On 23 March 2021– the first 'tax day' – the government published a series of tax updates, documents and consultations on tax administration and policy. What are our top takeaways?

1.     Inheritance tax (IHT) administration will be simplified to reduce the paperwork families need to complete when someone dies. The government say that from 1 January 2022, more than 90% of non-tax paying estates will not have to complete IHT forms.

      Due to the pandemic IHT returns for estate and trusts can be submitted without physical signatures. This will now be permanent.

      These changes may to an extent counterbalance the growing number of estates and trusts dragged into the IHT net as a result of the value of assets rising, while the nil rate band allowance has been frozen since 2009 and is frozen until 2026.

      2.      There will be no comprehensive reform of the taxation of trusts. This is the outcome of the consultation which has been running for some time, the conclusion of which was there is no appetite for change.

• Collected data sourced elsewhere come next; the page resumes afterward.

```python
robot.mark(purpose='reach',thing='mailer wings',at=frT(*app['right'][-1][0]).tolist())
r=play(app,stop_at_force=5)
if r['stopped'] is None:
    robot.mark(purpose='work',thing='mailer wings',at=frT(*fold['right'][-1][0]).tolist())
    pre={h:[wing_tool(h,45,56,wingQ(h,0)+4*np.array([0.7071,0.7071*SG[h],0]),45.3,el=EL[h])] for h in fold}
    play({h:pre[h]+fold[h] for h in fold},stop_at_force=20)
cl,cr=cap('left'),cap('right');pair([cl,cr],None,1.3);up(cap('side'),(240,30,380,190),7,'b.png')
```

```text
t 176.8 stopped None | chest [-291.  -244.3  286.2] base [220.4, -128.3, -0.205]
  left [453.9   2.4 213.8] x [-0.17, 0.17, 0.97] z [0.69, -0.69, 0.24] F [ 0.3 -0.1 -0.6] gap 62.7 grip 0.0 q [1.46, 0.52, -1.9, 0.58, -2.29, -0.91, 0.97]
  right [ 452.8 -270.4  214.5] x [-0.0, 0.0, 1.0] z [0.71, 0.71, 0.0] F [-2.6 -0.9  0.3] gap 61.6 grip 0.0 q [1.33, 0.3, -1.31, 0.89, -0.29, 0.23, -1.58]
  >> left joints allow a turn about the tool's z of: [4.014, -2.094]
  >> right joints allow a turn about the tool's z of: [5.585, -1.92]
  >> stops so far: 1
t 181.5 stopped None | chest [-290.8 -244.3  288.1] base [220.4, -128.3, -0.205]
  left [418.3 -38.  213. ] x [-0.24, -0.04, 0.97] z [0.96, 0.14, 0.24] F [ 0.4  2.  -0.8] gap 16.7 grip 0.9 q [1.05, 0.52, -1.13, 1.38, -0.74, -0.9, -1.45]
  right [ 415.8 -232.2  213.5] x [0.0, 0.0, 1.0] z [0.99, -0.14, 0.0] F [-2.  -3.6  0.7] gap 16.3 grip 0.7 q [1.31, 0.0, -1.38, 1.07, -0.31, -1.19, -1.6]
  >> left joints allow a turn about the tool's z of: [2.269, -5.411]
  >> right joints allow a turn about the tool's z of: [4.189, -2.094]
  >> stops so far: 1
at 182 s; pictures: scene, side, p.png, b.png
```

      This provides comfort that trusts can continue to be used as a vehicle for holding on to and passing on family wealth. Trusts are most often set up for reasons of asset protection, flexibility, and control, and not to avoid tax. The tax implications can be managed via reliefs and exemptions available in the legislation.

      3.      There was nothing on CGT which had long been expected to be a candidate for change.

      This should encourage clients thinking of moving assets down the generations to do so now while rates and reliefs are as they are.